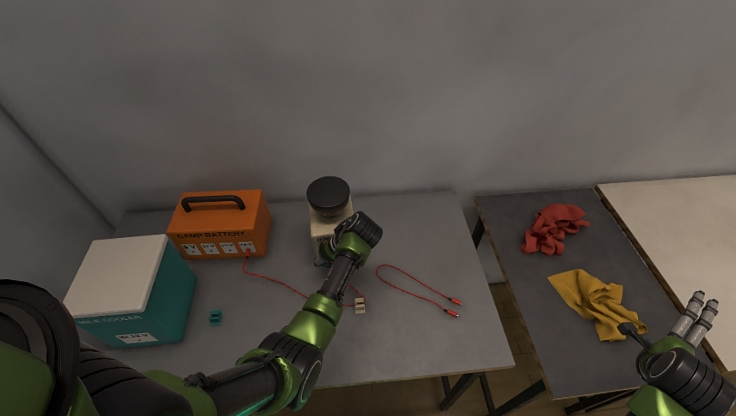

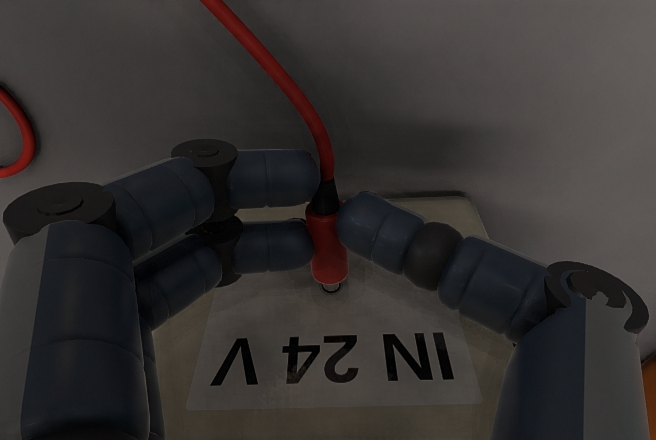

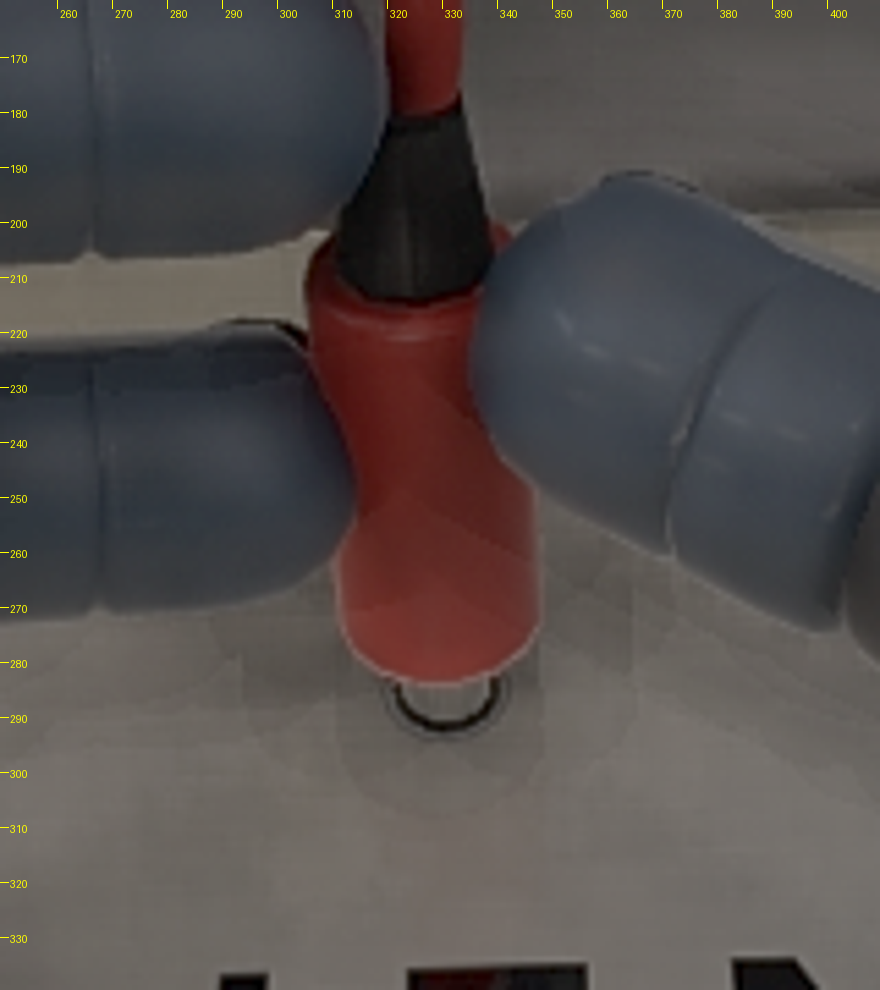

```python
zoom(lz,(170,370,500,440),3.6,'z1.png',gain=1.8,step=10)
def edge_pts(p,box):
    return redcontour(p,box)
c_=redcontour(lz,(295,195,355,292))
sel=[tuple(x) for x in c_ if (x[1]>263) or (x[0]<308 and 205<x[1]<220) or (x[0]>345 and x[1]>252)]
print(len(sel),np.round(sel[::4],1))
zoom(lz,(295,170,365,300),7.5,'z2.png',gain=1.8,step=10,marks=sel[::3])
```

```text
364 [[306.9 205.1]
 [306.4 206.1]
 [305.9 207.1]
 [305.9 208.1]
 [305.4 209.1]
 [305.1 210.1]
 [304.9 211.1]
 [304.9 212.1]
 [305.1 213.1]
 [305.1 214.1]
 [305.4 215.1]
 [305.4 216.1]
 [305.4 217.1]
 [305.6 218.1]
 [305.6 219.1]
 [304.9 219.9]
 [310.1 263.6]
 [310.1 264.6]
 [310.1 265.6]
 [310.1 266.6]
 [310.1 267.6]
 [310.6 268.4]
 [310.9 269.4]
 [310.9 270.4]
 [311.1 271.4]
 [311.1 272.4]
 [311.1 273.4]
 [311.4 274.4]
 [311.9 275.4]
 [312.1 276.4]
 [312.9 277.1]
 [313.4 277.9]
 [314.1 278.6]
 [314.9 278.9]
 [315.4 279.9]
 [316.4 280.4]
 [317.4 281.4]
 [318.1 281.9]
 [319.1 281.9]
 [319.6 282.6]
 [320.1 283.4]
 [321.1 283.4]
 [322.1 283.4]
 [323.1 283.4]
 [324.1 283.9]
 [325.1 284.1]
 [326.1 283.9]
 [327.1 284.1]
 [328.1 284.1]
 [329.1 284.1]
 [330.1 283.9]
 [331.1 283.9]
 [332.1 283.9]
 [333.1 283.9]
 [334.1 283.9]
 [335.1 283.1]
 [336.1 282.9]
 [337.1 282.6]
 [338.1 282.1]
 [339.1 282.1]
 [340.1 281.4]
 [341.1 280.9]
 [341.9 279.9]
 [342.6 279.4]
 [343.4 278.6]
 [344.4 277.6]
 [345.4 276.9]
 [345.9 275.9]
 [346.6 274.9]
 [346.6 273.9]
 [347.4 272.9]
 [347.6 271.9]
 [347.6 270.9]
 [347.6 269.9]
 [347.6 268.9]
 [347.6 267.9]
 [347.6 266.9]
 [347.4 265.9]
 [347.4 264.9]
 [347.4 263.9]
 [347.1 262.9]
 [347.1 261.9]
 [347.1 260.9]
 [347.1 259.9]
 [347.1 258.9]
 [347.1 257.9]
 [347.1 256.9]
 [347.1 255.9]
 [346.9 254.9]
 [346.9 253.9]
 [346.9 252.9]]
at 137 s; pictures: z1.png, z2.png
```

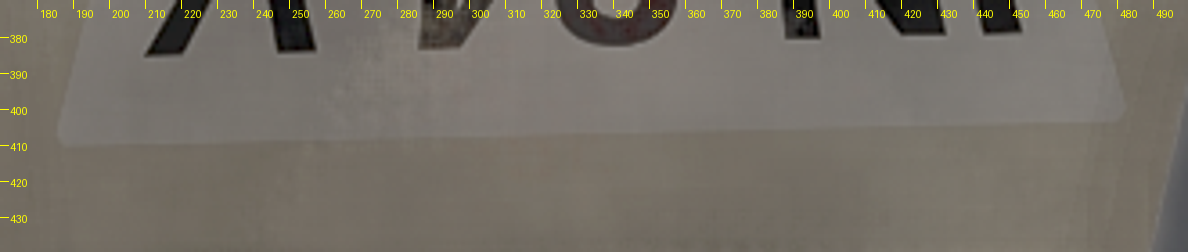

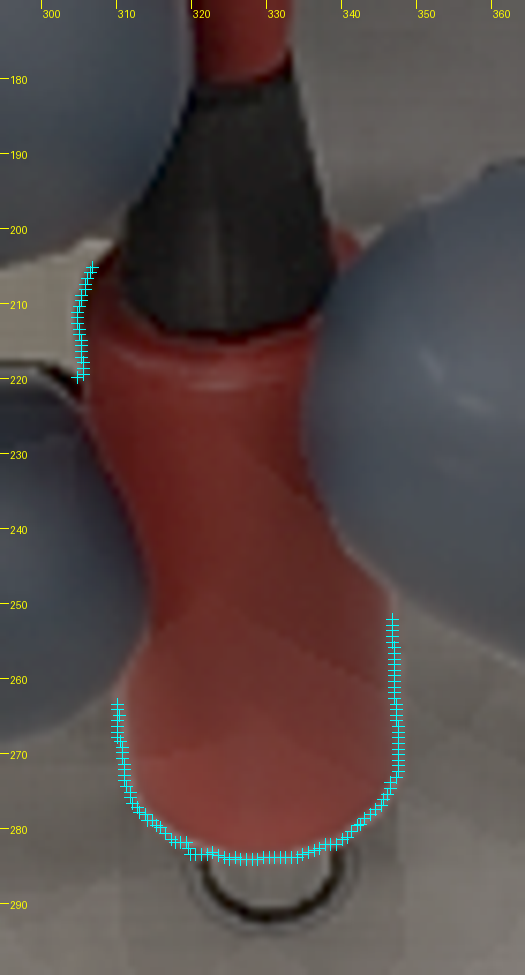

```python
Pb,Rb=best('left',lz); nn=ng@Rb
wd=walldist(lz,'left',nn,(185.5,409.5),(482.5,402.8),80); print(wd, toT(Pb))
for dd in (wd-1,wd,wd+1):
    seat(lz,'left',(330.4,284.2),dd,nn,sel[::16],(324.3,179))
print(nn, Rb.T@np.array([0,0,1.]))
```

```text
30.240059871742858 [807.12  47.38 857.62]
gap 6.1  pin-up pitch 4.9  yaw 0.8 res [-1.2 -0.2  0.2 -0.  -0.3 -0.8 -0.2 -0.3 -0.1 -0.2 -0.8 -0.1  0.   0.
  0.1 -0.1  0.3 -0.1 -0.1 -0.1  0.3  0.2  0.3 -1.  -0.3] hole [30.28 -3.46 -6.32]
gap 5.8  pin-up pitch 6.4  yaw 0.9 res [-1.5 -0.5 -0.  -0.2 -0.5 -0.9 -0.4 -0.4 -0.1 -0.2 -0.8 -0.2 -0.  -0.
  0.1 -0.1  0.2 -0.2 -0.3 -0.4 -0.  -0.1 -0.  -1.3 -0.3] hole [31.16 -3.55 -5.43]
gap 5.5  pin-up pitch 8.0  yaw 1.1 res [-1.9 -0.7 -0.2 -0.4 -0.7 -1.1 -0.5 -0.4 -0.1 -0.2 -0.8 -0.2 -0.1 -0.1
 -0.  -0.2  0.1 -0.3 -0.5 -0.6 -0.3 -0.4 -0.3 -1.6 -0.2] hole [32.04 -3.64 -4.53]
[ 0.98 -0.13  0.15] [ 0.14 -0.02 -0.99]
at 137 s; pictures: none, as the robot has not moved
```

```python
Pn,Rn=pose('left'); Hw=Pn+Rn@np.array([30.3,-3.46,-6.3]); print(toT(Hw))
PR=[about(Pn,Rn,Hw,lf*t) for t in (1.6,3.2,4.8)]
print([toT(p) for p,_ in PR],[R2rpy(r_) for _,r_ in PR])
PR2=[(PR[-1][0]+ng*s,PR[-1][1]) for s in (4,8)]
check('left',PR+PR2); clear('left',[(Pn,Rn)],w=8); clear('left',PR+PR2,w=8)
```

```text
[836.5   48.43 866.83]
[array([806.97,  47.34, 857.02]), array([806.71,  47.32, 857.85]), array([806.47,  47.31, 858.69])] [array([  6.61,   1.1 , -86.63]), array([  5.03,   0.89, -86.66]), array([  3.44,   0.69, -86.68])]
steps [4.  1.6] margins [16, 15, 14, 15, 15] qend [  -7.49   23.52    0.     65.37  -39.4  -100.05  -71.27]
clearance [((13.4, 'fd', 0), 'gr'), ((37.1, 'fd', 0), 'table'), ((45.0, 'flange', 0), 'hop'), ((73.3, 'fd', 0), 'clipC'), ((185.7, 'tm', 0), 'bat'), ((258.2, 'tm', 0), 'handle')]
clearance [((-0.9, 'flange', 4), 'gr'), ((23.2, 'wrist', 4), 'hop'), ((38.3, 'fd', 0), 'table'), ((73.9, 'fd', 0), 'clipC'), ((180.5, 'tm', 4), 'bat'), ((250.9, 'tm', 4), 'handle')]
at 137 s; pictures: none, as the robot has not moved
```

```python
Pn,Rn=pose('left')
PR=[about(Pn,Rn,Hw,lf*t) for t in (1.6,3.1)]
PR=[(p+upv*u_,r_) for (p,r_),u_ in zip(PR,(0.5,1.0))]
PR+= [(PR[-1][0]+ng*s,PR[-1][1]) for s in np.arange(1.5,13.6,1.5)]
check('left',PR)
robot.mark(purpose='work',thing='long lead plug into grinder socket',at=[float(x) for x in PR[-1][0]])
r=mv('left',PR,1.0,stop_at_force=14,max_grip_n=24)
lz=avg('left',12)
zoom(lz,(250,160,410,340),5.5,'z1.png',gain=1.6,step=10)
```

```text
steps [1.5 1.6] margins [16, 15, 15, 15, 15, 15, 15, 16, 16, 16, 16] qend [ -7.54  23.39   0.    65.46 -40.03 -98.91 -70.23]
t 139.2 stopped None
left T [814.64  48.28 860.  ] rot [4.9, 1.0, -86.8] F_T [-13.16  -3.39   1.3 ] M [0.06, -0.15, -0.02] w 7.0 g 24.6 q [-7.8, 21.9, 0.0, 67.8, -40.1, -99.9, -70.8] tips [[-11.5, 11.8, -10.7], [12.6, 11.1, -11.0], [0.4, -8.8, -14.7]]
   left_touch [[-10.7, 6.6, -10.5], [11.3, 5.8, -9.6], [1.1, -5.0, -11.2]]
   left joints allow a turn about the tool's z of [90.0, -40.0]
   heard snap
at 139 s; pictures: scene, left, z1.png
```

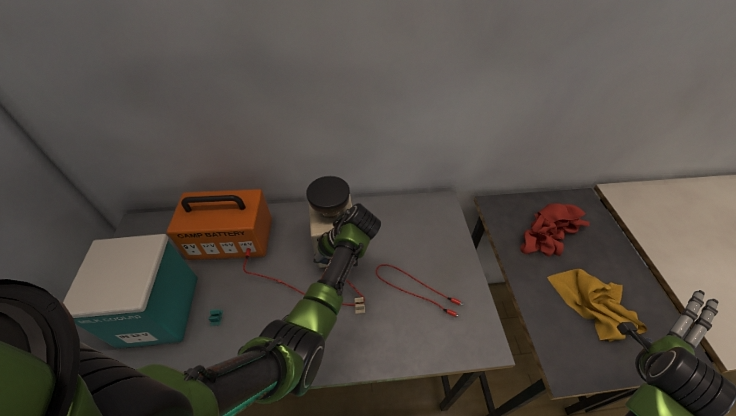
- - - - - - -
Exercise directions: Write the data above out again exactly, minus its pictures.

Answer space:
```python
zoom(lz,(170,370,500,440),3.6,'z1.png',gain=1.8,step=10)
def edge_pts(p,box):
    return redcontour(p,box)
c_=redcontour(lz,(295,195,355,292))
sel=[tuple(x) for x in c_ if (x[1]>263) or (x[0]<308 and 205<x[1]<220) or (x[0]>345 and x[1]>252)]
print(len(sel),np.round(sel[::4],1))
zoom(lz,(295,170,365,300),7.5,'z2.png',gain=1.8,step=10,marks=sel[::3])
```

```text
364 [[306.9 205.1]
 [306.4 206.1]
 [305.9 207.1]
 [305.9 208.1]
 [305.4 209.1]
 [305.1 210.1]
 [304.9 211.1]
 [304.9 212.1]
 [305.1 213.1]
 [305.1 214.1]
 [305.4 215.1]
 [305.4 216.1]
 [305.4 217.1]
 [305.6 218.1]
 [305.6 219.1]
 [304.9 219.9]
 [310.1 263.6]
 [310.1 264.6]
 [310.1 265.6]
 [310.1 266.6]
 [310.1 267.6]
 [310.6 268.4]
 [310.9 269.4]
 [310.9 270.4]
 [311.1 271.4]
 [311.1 272.4]
 [311.1 273.4]
 [311.4 274.4]
 [311.9 275.4]
 [312.1 276.4]
 [312.9 277.1]
 [313.4 277.9]
 [314.1 278.6]
 [314.9 278.9]
 [315.4 279.9]
 [316.4 280.4]
 [317.4 281.4]
 [318.1 281.9]
 [319.1 281.9]
 [319.6 282.6]
 [320.1 283.4]
 [321.1 283.4]
 [322.1 283.4]
 [323.1 283.4]
 [324.1 283.9]
 [325.1 284.1]
 [326.1 283.9]
 [327.1 284.1]
 [328.1 284.1]
 [329.1 284.1]
 [330.1 283.9]
 [331.1 283.9]
 [332.1 283.9]
 [333.1 283.9]
 [334.1 283.9]
 [335.1 283.1]
 [336.1 282.9]
 [337.1 282.6]
 [338.1 282.1]
 [339.1 282.1]
 [340.1 281.4]
 [341.1 280.9]
 [341.9 279.9]
 [342.6 279.4]
 [343.4 278.6]
 [344.4 277.6]
 [345.4 276.9]
 [345.9 275.9]
 [346.6 274.9]
 [346.6 273.9]
 [347.4 272.9]
 [347.6 271.9]
 [347.6 270.9]
 [347.6 269.9]
 [347.6 268.9]
 [347.6 267.9]
 [347.6 266.9]
 [347.4 265.9]
 [347.4 264.9]
 [347.4 263.9]
 [347.1 262.9]
 [347.1 261.9]
 [347.1 260.9]
 [347.1 259.9]
 [347.1 258.9]
 [347.1 257.9]
 [347.1 256.9]
 [347.1 255.9]
 [346.9 254.9]
 [346.9 253.9]
 [346.9 252.9]]
at 137 s; pictures: z1.png, z2.png
```



```python
Pb,Rb=best('left',lz); nn=ng@Rb
wd=walldist(lz,'left',nn,(185.5,409.5),(482.5,402.8),80); print(wd, toT(Pb))
for dd in (wd-1,wd,wd+1):
    seat(lz,'left',(330.4,284.2),dd,nn,sel[::16],(324.3,179))
print(nn, Rb.T@np.array([0,0,1.]))
```

```text
30.240059871742858 [807.12  47.38 857.62]
gap 6.1  pin-up pitch 4.9  yaw 0.8 res [-1.2 -0.2  0.2 -0.  -0.3 -0.8 -0.2 -0.3 -0.1 -0.2 -0.8 -0.1  0.   0.
  0.1 -0.1  0.3 -0.1 -0.1 -0.1  0.3  0.2  0.3 -1.  -0.3] hole [30.28 -3.46 -6.32]
gap 5.8  pin-up pitch 6.4  yaw 0.9 res [-1.5 -0.5 -0.  -0.2 -0.5 -0.9 -0.4 -0.4 -0.1 -0.2 -0.8 -0.2 -0.  -0.
  0.1 -0.1  0.2 -0.2 -0.3 -0.4 -0.  -0.1 -0.  -1.3 -0.3] hole [31.16 -3.55 -5.43]
gap 5.5  pin-up pitch 8.0  yaw 1.1 res [-1.9 -0.7 -0.2 -0.4 -0.7 -1.1 -0.5 -0.4 -0.1 -0.2 -0.8 -0.2 -0.1 -0.1
 -0.  -0.2  0.1 -0.3 -0.5 -0.6 -0.3 -0.4 -0.3 -1.6 -0.2] hole [32.04 -3.64 -4.53]
[ 0.98 -0.13  0.15] [ 0.14 -0.02 -0.99]
at 137 s; pictures: none, as the robot has not moved
```

```python
Pn,Rn=pose('left'); Hw=Pn+Rn@np.array([30.3,-3.46,-6.3]); print(toT(Hw))
PR=[about(Pn,Rn,Hw,lf*t) for t in (1.6,3.2,4.8)]
print([toT(p) for p,_ in PR],[R2rpy(r_) for _,r_ in PR])
PR2=[(PR[-1][0]+ng*s,PR[-1][1]) for s in (4,8)]
check('left',PR+PR2); clear('left',[(Pn,Rn)],w=8); clear('left',PR+PR2,w=8)
```

```text
[836.5   48.43 866.83]
[array([806.97,  47.34, 857.02]), array([806.71,  47.32, 857.85]), array([806.47,  47.31, 858.69])] [array([  6.61,   1.1 , -86.63]), array([  5.03,   0.89, -86.66]), array([  3.44,   0.69, -86.68])]
steps [4.  1.6] margins [16, 15, 14, 15, 15] qend [  -7.49   23.52    0.     65.37  -39.4  -100.05  -71.27]
clearance [((13.4, 'fd', 0), 'gr'), ((37.1, 'fd', 0), 'table'), ((45.0, 'flange', 0), 'hop'), ((73.3, 'fd', 0), 'clipC'), ((185.7, 'tm', 0), 'bat'), ((258.2, 'tm', 0), 'handle')]
clearance [((-0.9, 'flange', 4), 'gr'), ((23.2, 'wrist', 4), 'hop'), ((38.3, 'fd', 0), 'table'), ((73.9, 'fd', 0), 'clipC'), ((180.5, 'tm', 4), 'bat'), ((250.9, 'tm', 4), 'handle')]
at 137 s; pictures: none, as the robot has not moved
```

```python
Pn,Rn=pose('left')
PR=[about(Pn,Rn,Hw,lf*t) for t in (1.6,3.1)]
PR=[(p+upv*u_,r_) for (p,r_),u_ in zip(PR,(0.5,1.0))]
PR+= [(PR[-1][0]+ng*s,PR[-1][1]) for s in np.arange(1.5,13.6,1.5)]
check('left',PR)
robot.mark(purpose='work',thing='long lead plug into grinder socket',at=[float(x) for x in PR[-1][0]])
r=mv('left',PR,1.0,stop_at_force=14,max_grip_n=24)
lz=avg('left',12)
zoom(lz,(250,160,410,340),5.5,'z1.png',gain=1.6,step=10)
```

```text
steps [1.5 1.6] margins [16, 15, 15, 15, 15, 15, 15, 16, 16, 16, 16] qend [ -7.54  23.39   0.    65.46 -40.03 -98.91 -70.23]
t 139.2 stopped None
left T [814.64  48.28 860.  ] rot [4.9, 1.0, -86.8] F_T [-13.16  -3.39   1.3 ] M [0.06, -0.15, -0.02] w 7.0 g 24.6 q [-7.8, 21.9, 0.0, 67.8, -40.1, -99.9, -70.8] tips [[-11.5, 11.8, -10.7], [12.6, 11.1, -11.0], [0.4, -8.8, -14.7]]
   left_touch [[-10.7, 6.6, -10.5], [11.3, 5.8, -9.6], [1.1, -5.0, -11.2]]
   left joints allow a turn about the tool's z of [90.0, -40.0]
   heard snap
at 139 s; pictures: scene, left, z1.png
```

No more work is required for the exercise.